Волка кормят ноги, менестреля язык, а Пожирателя Душ — молчание и согласие, когда хочется рвать и метать. «Спокойствие. Только спокойствие. Лужи крови и горы трупов — это потом. А сейчас — спокойствие и надмирность. Я спокоен. Я абсолютно спокоен. Я абсолютно спокойно хочу придушить этого жирного борова здесь и… Стоп. Я спокоен… я спокоен… спокойствие и надмирность… я — солнце… я — туча… я — горная вершина… готовая обвалиться на башку этого… СТОП. Спокойствие и надмирность!!! Так, ладно… Вдохнули, выдохнули, улыбнулись… стараясь не скалиться чрезмерно на его горло… и совершенно спокойно…»

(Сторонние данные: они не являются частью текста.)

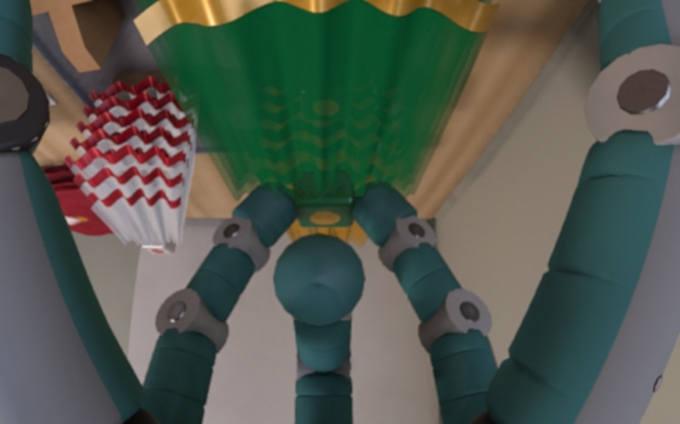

— …какой водонос, сын водоноса и внук водоноса, тебе такое сказал? — с высокомерием, способным вывести из себя даже святого, выговаривал тем временем Амн-аль-Хасс. — Тебя обманули. У тебя вкус к прекрасному как у метельщика или погонщика мулов, ущербный, как молодая луна, как сыр, оставленный в ларе с мышами, как…
Гаурдак мысленно подвинул Эссельте с первой позиции списка тех, чьи души пойдут ему сегодня на ужин, для успокоения нервов пообещал себе придумать несколько особенно болезненных способов отправить смертного в тот мир, откуда он сам только что пришел, и продолжил с притворно-скорбным вздохом:
— Может быть, ты и прав, о несравненный искусствовед жаркого Юга. Но если тебе не хочется удовольствий тела, то подумай о том, чтобы разделить со мною власть над миром! ЧтО такому выдающемуся правителю всего лишь одно королевство, пусть даже и самое замечательное на всем Белом Свете!

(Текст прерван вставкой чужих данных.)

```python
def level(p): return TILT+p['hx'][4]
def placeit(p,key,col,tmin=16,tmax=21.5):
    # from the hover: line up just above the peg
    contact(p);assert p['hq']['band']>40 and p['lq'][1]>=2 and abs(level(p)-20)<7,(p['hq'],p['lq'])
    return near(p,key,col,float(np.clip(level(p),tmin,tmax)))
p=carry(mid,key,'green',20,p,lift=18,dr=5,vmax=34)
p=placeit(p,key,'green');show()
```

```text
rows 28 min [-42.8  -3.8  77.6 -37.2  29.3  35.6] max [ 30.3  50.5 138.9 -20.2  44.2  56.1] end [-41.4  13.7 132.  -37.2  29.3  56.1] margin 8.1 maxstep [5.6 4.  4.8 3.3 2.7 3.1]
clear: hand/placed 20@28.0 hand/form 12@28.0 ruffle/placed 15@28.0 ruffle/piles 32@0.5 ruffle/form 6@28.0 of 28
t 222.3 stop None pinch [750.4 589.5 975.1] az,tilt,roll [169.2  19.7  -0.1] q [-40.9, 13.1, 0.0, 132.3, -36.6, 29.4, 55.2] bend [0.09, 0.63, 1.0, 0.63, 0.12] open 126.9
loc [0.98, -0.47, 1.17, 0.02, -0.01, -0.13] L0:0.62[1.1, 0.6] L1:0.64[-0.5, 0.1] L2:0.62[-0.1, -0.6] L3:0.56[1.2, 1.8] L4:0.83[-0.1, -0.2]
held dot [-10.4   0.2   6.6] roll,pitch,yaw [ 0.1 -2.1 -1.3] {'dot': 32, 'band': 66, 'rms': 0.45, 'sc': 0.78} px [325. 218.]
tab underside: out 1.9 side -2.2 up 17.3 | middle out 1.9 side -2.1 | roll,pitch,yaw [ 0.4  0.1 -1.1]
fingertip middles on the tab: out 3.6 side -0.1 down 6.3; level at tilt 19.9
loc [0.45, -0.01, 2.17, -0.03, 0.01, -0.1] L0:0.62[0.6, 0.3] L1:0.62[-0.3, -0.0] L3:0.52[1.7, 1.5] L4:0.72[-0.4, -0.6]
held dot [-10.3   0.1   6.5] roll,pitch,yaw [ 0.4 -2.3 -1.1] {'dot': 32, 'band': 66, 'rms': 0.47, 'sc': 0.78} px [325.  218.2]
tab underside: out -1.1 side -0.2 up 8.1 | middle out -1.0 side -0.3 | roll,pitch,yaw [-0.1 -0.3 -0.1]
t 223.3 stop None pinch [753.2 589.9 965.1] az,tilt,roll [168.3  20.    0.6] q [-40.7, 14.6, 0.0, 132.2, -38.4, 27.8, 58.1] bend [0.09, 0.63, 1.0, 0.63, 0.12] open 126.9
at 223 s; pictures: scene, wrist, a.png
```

— Всё, что нужно мне на Белом Свете, — с меланхолией, достойной истинного философа, ответил Ахмет. — Какое мне дело до Вамаяси, Отрягии или Эйтна, если всё, что когда-либо заботило, интересовало и трогало чуткие струны моей души — это Шатт-аль-Шейх? Величественный Шатт-аль-Шейх, великолепный Шатт-аль-Шейх, благородный Шатт-аль-Шейх, удивительный Шатт-аль-Шейх — моя жизнь и судьба, моя любовь, моя страсть, моя печаль, если у него неспокойные времена, и моя отрада, если на земле мир и благоденствие!..
Голос калифа возвысился, побледневшие от холода щеки разрумянились, а губы дрогнули в мечтательной улыбке.

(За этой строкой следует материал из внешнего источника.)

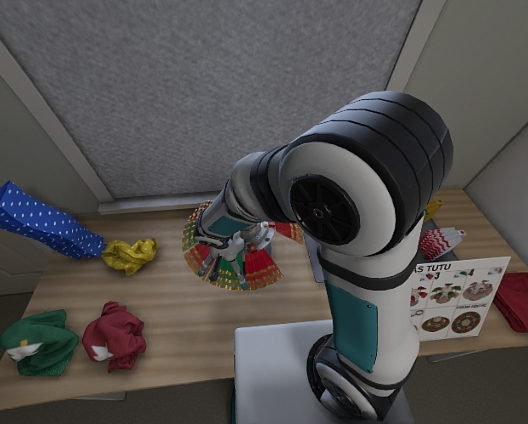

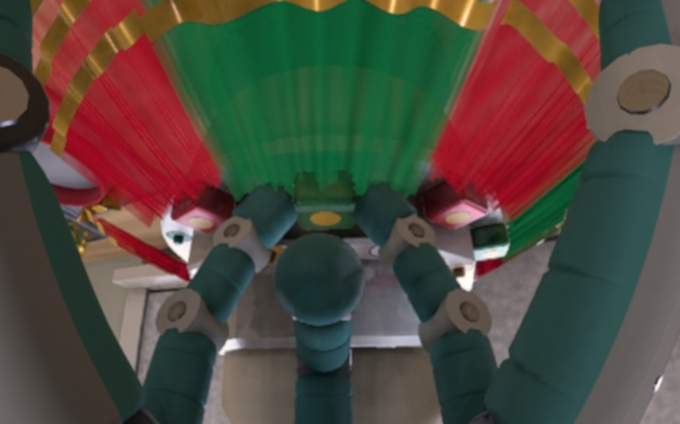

— …И кто, как не я, позаботится о нем, точно добрый отец о милых сердцу детях? И других детей мне не надо — ибо и у них имеются отцы, достойные своего звания и планиды. И как отец своего народа, я должен быть мудрым, дальновидным и рачительным хозяином в своей большой семье. Так что, даже если бы ты предложил мне что-нибудь такое, чего у меня не было и чего мне хотелось бы, поверить тебе было бы противно моему существу, как противен огонь дикому зверю. Нам не о чем говорить, Пожиратель Душ. Ступай в свою тьму и не показывайся больше: тебя тут никто не ждет, и никому не нужен ни ты, ни твои ядовитые речи.
— Но разве тебе, как отцу своего народа, свойственны эгоизм и равнодушие? — удивление звучало не то, что в каждом слове — в каждой букве. — Не убедившись собственными глазами, никогда бы не поверил в это!
— Что ты имеешь в виду? — нахмурился калиф.
— То, что ты счастлив сам, и народ твой благословляет свой удел под твоим правлением, о разумнейший из правителей Белого Света, еще не значит, что остальные люди счастливы тоже! — взволнованно воскликнул баритон.
— Гарун аль-Марун, мой достославный предок, чья мудрость сияла как солнце на небосклоне, превращая даже самую темную ночь невежества в радостный день просвещения, притененный легкими облачками познания, — важно проговорил шатт-аль-шейхец, — учил:
Кто щедро раздаёт в пустыне снег,
Тот вызовет презренье или смех.
Калиф, запомни: ты — не благодетель,
Ты счастьем каждого не осчастливишь всех!